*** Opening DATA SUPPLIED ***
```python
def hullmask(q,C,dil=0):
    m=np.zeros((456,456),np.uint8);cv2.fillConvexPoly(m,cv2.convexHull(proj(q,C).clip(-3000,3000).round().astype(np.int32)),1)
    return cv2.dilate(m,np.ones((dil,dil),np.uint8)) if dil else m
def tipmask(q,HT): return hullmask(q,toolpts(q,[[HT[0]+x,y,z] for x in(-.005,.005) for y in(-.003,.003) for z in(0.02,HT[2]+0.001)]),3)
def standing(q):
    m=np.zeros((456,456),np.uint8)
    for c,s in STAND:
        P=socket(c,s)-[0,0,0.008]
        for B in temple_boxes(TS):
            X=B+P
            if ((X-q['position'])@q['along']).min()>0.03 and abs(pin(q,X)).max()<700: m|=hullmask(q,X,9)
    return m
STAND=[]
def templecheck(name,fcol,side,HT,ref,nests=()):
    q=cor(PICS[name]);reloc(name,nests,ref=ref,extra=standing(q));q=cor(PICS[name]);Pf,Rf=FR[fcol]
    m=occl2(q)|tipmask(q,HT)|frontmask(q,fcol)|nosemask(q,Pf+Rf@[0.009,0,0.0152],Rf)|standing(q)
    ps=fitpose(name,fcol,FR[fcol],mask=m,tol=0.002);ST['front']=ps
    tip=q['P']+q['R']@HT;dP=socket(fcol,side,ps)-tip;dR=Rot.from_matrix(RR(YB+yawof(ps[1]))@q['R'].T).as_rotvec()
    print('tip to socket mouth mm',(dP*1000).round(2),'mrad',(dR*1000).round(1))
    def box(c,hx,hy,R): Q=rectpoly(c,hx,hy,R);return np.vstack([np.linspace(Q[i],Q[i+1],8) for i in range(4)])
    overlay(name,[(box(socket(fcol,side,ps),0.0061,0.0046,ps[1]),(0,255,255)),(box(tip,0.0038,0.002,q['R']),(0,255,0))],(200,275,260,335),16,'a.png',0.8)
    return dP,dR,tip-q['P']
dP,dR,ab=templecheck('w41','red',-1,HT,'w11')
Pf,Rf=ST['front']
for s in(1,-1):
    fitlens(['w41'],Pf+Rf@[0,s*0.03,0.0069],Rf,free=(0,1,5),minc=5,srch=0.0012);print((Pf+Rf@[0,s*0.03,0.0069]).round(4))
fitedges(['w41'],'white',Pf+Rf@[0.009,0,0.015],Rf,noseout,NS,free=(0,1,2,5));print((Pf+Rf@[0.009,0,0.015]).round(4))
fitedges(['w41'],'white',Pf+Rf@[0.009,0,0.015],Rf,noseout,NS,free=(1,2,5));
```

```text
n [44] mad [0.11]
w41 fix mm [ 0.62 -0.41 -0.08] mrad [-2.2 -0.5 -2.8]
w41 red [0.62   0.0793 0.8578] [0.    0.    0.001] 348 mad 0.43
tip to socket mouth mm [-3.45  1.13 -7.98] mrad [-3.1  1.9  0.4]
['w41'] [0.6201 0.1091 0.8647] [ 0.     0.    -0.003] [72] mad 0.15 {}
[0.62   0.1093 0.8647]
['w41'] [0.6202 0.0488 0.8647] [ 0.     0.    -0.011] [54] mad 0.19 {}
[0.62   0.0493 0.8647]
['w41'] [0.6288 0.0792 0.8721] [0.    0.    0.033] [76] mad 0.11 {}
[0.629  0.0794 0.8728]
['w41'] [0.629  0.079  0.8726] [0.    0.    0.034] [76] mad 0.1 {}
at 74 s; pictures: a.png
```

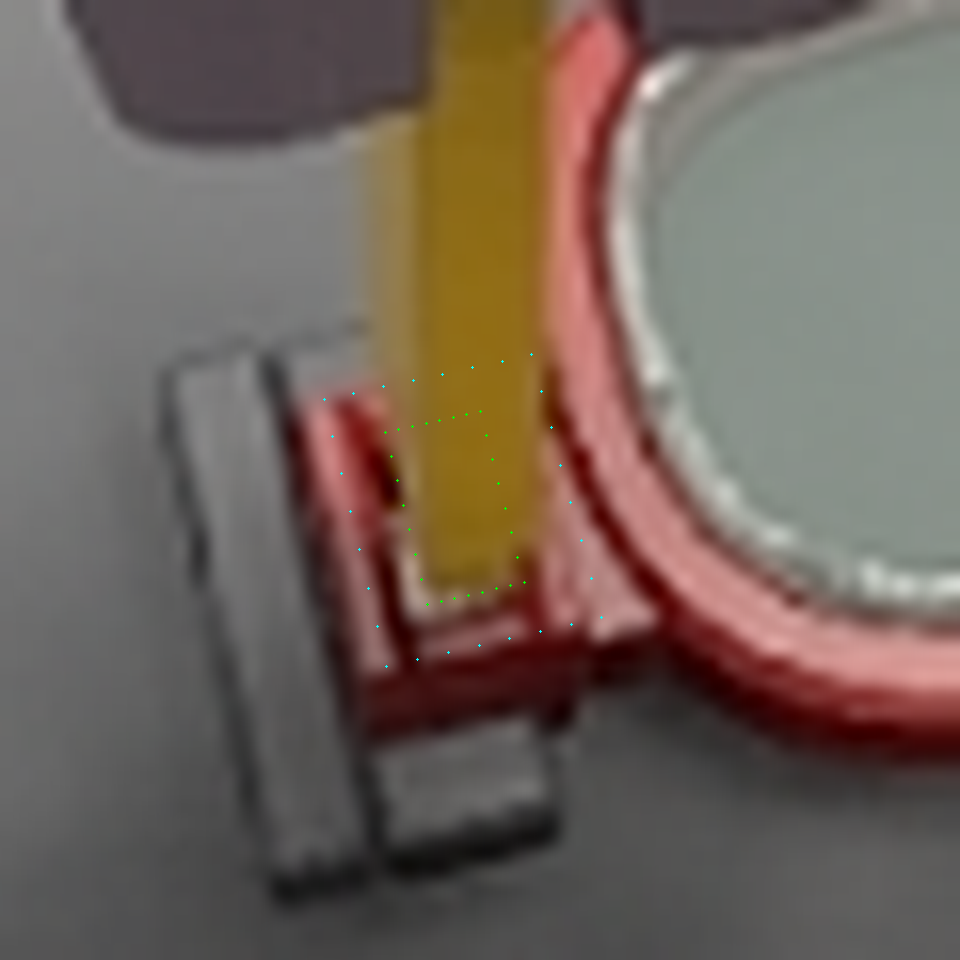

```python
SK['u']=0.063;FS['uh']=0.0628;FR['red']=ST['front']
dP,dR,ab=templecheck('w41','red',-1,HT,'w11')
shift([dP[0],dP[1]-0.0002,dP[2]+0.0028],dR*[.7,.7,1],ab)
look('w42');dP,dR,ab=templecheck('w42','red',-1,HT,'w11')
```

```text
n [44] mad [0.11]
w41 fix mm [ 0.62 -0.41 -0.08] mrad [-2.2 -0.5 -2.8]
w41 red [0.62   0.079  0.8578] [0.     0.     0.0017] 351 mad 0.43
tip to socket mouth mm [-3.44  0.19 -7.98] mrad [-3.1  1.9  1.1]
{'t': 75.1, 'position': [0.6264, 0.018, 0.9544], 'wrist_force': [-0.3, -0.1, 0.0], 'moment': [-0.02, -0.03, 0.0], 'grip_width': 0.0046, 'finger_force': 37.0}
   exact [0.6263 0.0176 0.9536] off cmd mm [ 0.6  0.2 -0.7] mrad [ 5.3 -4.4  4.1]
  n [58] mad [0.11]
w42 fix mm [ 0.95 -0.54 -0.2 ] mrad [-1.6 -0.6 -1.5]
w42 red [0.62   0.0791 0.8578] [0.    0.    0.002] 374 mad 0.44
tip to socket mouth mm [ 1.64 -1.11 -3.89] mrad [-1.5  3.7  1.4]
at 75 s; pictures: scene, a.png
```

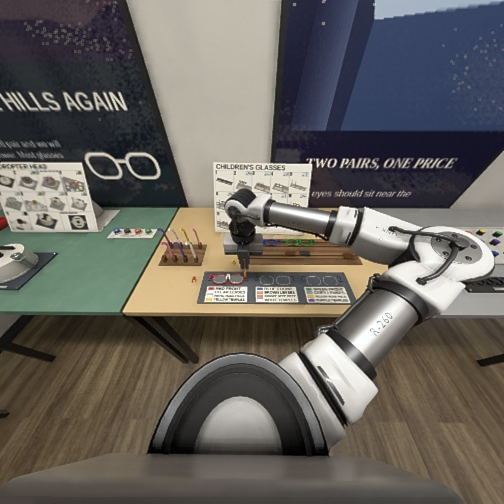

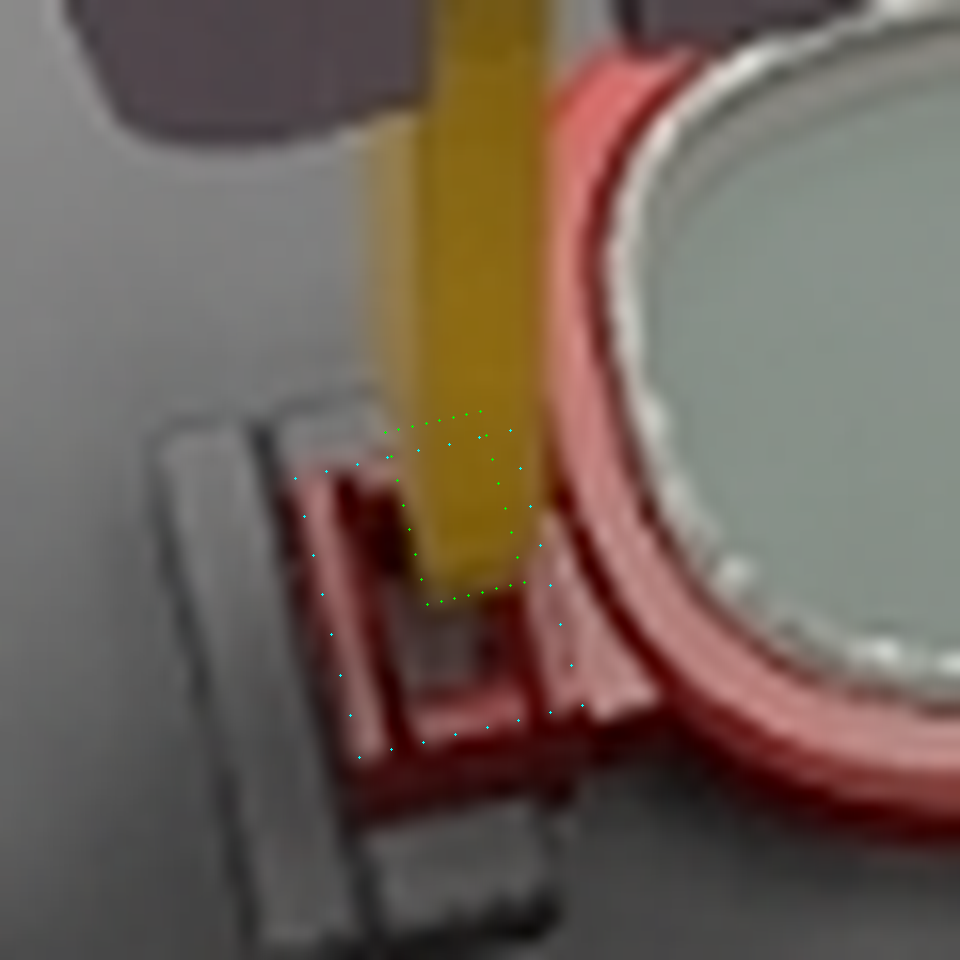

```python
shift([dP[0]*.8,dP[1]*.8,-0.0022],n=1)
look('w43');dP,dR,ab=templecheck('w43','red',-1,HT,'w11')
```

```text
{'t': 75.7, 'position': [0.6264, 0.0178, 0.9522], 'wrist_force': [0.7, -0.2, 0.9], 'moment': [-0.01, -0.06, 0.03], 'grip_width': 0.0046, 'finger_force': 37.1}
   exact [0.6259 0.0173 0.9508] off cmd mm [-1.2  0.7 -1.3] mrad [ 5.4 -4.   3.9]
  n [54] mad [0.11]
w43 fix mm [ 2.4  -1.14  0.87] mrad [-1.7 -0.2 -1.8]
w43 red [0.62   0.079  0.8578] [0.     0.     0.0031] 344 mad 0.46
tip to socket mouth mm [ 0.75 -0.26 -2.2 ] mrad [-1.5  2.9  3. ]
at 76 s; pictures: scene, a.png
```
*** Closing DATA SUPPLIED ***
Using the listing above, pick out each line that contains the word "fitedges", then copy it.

fitedges(['w41'],'white',Pf+Rf@[0.009,0,0.015],Rf,noseout,NS,free=(0,1,2,5));print((Pf+Rf@[0.009,0,0.015]).round(4))
fitedges(['w41'],'white',Pf+Rf@[0.009,0,0.015],Rf,noseout,NS,free=(1,2,5));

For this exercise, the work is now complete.